BLOG: Worry over BP takeover groundless?
David Cameron’s administration is keen for BP to remain a British company, and is understood to be sceptical about any takeover – whether from an overseas or national competitor; a government spokesperson states “it is in our national interest to have British companies competing and succeeding at home and abroad.”
Earlier this month, Royal Dutch Shell acquired competitor BG Group for £47bn in one of the largest corporate transactions ever; the move caused speculation among analysts of further consolidation in the oil and gas sector to come. BP, perceived as weak by some due to the Gulf of Mexico oil spill five years ago, is speculated to be a prime target for cash-rich overseas majors (such as ExxonMobil).

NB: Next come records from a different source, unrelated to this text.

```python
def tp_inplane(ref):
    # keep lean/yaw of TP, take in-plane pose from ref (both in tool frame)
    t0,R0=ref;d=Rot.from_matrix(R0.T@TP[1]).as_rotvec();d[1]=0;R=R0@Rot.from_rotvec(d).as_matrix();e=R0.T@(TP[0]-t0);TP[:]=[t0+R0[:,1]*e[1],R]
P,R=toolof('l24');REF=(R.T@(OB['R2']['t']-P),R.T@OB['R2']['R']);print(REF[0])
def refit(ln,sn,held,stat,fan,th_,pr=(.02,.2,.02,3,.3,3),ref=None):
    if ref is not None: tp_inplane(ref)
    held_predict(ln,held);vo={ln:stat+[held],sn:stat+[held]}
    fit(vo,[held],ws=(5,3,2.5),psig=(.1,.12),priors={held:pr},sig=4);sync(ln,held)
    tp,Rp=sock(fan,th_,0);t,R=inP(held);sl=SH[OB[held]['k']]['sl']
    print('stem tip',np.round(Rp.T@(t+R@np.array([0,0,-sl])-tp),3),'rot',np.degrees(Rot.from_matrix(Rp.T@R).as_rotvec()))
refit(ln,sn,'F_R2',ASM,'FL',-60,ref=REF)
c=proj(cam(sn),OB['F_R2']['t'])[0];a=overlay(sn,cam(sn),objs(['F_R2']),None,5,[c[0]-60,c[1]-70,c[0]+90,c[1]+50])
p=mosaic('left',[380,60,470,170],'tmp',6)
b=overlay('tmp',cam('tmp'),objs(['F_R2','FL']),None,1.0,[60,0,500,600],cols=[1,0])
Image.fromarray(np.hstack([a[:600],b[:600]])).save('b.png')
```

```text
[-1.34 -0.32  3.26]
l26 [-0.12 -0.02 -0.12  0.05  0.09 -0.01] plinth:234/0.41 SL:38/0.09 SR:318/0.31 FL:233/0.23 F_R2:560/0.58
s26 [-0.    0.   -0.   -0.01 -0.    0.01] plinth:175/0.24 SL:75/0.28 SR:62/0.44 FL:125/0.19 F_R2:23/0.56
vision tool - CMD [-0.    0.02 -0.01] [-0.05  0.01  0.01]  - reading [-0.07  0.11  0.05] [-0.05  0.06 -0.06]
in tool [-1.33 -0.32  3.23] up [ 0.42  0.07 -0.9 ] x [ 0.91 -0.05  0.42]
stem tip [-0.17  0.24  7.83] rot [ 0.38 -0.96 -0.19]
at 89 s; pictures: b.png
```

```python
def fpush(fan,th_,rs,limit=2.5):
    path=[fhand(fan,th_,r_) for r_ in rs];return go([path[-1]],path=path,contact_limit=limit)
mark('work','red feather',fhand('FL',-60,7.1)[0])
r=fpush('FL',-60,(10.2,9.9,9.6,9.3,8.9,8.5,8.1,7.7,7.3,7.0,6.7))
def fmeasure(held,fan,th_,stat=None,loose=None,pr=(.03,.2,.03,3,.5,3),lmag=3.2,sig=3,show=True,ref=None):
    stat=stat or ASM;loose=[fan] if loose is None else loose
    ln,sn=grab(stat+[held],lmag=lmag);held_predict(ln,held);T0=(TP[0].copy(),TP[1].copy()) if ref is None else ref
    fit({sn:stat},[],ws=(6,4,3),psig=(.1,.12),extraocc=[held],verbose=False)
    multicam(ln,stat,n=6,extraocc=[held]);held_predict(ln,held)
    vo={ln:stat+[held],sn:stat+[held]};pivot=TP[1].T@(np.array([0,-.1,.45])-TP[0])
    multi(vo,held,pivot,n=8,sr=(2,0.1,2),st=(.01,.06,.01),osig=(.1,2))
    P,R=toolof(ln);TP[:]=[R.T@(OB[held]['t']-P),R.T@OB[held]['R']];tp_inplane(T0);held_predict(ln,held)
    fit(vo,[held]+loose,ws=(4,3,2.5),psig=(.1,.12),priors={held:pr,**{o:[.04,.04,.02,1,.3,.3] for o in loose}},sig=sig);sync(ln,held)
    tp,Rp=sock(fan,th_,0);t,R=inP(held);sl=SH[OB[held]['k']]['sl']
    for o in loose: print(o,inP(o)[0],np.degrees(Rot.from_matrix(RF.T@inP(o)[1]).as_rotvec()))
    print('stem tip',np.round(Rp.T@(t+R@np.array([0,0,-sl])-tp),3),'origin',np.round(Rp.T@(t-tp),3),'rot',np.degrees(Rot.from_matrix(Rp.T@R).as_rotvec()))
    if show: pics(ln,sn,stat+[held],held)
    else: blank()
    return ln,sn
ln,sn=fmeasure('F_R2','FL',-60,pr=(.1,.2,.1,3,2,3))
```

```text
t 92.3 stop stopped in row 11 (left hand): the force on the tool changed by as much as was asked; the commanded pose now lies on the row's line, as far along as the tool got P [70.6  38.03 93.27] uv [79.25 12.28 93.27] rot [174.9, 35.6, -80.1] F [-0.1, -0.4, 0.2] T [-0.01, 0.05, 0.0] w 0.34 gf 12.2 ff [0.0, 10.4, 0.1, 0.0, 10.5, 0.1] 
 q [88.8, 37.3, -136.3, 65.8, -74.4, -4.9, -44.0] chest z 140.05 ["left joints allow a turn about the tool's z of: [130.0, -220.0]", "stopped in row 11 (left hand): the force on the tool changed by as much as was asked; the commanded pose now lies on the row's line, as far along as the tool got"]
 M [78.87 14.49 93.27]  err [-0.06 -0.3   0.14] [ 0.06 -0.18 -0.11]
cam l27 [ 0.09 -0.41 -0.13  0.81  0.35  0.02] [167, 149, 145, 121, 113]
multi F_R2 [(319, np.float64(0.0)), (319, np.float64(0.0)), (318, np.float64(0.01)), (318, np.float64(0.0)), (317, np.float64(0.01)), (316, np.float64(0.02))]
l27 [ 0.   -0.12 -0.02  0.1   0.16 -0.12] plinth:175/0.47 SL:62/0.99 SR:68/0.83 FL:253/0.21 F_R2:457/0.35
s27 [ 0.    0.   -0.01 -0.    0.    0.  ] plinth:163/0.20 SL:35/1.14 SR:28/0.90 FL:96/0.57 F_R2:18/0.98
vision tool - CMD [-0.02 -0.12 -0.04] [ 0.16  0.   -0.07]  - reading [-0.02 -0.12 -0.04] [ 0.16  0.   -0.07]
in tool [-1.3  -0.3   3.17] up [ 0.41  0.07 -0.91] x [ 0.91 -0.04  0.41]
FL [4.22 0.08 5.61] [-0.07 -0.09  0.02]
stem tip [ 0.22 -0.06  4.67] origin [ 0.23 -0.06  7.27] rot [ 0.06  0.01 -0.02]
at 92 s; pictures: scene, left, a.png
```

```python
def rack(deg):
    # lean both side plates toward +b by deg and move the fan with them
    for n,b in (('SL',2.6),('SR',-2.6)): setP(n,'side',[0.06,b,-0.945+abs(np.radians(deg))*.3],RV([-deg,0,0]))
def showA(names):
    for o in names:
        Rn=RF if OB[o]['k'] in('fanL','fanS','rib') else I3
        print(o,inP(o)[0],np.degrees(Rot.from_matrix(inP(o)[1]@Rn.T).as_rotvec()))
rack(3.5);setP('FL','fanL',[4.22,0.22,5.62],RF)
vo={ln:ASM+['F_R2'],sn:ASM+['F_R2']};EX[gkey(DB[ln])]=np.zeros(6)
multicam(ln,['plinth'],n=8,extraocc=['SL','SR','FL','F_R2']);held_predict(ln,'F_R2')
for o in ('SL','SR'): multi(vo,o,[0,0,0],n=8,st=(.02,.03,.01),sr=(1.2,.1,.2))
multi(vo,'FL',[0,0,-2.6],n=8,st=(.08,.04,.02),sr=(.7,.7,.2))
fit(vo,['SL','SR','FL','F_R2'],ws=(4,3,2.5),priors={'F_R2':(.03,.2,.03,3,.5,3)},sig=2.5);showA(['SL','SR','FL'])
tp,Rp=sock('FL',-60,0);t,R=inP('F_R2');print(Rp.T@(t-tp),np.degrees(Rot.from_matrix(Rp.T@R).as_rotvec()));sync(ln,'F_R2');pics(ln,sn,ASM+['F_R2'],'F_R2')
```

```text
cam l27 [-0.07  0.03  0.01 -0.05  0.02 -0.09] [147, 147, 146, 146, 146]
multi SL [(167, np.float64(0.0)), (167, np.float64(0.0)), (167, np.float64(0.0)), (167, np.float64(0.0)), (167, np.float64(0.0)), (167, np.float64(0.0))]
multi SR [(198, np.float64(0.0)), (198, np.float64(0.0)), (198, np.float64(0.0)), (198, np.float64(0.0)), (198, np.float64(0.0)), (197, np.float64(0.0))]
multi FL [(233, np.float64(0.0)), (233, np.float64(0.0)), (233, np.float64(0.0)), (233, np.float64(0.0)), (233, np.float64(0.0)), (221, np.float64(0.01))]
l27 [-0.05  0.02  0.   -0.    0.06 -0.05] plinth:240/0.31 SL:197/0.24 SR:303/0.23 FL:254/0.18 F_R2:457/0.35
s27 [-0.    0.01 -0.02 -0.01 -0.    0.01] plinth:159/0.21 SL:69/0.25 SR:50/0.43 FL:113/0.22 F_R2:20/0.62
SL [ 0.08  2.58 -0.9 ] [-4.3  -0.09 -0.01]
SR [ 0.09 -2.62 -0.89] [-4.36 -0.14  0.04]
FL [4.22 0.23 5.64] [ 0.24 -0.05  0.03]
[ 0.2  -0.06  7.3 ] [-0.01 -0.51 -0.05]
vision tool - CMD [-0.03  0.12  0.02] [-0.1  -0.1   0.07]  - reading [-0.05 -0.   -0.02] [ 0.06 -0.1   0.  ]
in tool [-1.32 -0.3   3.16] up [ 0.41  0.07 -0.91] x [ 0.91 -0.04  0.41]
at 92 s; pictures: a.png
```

While the government wants the UK to maintain at least two major global oil companies, at present there is little that can be done officially to prevent a takeover; five years ago, when BP shares fell dramatically following the Gulf of Mexico spill, the government investigated the issue, but few possible countermeasures were forthcoming.
Nonetheless, the investigation did suggest that the best way of disincentivising prospective buyers (whether national or international) was for the Secretary of State for Energy and Climate Change to retain exploration licence approval; in the event of a takeover, the Secretary of State could threaten to veto applications made by a future owner.
The government, however, may be overestimating BP’s attractions; problems within the company itself may be more than sufficient to put off a prospective bidder: “Ongoing liabilities, together with a heavy exposure to sanctions-hit Russia, are major deterrents for any potential hostile bid for the company,” believes Dmitry Zhdannikov of Reuters.
BP have repeatedly declined to comment on the story; but on Sunday chief executive Bob Dudley informed CNBC that BP hadn’t been approached by any purchasers. The prospect of a BP sale could well be a red herring.